We could bait the comments section and debate which of the three fish tastes best (hint: it's the graham cracker). I don't think that's fully understanding the the way these are meant to be consumed, though. The crackers aren't to be eaten in a small-scale, one-at-a-time manner. They're supposed to be strung one after another down the gullet, as if there's a line between the bag and your mouth.

Eating that way causes the flavors to run together, resulting in a surprisingly good approximation of s'mores. The gooey texture and sticky fingers aren't there, of course. But that's not such a bad thing. You could eat these in front of the computer without having to worry about gumming up your keyboard for all eternity, for instance.

There is one shortcoming I feel compelled to note, however. The size of the marshmallow fish is simply too small. If the graham crackers and chocolate crackers are goldfish, the marshmallows are sardines. This seems to be nothing more than cost-cutting gone wild, and it bothers me a bit.

Still, the flavor impact is minimal, thanks mostly to the fact that marshmallows are overpoweringly sweet. So Pepperidge Farm is off the hook for that particular infraction. I'm going to have to give Grahams S'mores Goldfish four-and-a-half sporks out of five. They'd make excellent provisions for any camping trip.

December 7, 2012

Humbug to Subway's December deals

The pictured sandwich isn't any of the numerous options that are great deals at Subway this December. Too many choices left your food critique's decision-making skills paralyzed, making a sandwich-shop visit impossible and forcing the blog to go with this public-domain photo from Wikimedia.

Ah, December! A time of cookies, eggnog, meat-and-cheese baskets, and chocolate Advent calendars! A time, in other words, when “too much of a good thing” gives way to “too many of multiple good things.”

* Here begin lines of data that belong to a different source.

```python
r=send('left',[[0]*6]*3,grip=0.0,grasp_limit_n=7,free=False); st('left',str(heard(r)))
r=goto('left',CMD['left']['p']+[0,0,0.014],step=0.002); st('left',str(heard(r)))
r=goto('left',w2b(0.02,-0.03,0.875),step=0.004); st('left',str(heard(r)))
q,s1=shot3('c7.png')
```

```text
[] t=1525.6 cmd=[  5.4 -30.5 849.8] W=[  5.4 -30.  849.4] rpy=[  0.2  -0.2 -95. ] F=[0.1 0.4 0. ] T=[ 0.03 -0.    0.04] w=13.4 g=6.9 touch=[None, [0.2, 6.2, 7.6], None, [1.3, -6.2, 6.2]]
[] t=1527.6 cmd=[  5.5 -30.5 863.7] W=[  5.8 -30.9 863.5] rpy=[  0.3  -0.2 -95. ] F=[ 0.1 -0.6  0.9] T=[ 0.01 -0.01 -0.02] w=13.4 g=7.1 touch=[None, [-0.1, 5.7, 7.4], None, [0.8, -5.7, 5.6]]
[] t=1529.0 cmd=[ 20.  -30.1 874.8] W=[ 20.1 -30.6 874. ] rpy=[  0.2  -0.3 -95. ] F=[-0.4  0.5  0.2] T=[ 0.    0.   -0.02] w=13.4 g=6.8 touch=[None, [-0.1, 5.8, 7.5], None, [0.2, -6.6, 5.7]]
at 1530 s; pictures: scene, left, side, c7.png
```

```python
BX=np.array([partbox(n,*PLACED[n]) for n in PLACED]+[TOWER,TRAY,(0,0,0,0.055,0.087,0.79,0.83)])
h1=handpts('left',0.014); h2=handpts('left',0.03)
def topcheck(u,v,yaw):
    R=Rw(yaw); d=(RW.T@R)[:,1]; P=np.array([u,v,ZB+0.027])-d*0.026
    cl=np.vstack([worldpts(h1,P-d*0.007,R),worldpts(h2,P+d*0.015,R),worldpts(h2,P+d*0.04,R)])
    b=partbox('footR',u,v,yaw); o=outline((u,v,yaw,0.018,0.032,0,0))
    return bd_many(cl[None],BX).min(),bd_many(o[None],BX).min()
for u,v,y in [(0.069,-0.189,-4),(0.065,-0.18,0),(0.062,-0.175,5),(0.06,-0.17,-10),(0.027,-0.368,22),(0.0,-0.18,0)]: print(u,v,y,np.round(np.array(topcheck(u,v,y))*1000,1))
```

Subway decided to jump into the over-the-top boat this month by offering not just its usual $5 Footlong deal -- my love for which I’ve previously documented -- but by throwing in a pair of even better sub steals. The ubiquitous sandwich shops are selling 6-inch Meatball Marinara subs and 6-inch Cold Cut Combos for just $2 apiece as part of “Customer Appreciation Month.”

This isn’t the first time Subway’s done 6-inch sandwiches for $2. But it is the first time I have a complaint about it: I'm overwhelmed.

See, the Meatball Marinara and Cold Cut Combo are good sandwiches. Unfortunately for those of us who order based on price, so is this month’s $5 Footlong, the Western Egg & Cheese. Throw some Chipotle Southwest Sauce on that thing and you’ve got yourself a real winner.

You could argue that we don’t have a problem. The $2 subs are cheaper, since you can order a pair for $4 -- which is, after all, less expensive than the $5 you’d shell out for the 12-incher of the month. That argument doesn't take into account the timing of your orders, however.

Egg-based subs aren't normally available at Subway past breakfast hours. That restriction comes off when one of them is the month’s $5 Footlong. Meaning this month, we’re forced to choose between taking advantage of special extended ordering hours and frugality.

Subway could have avoided this whole mess by simply offering its $2 subs during a month that had a less-appetizing $5 Footlong. Might I suggest a month with the Chimera-esque Oven Roasted Chicken with Spinach? Perhaps the Jalapeno Tuna?

I’m sorry to Scrooge over this. I’d just rather have a December holiday from hard choices.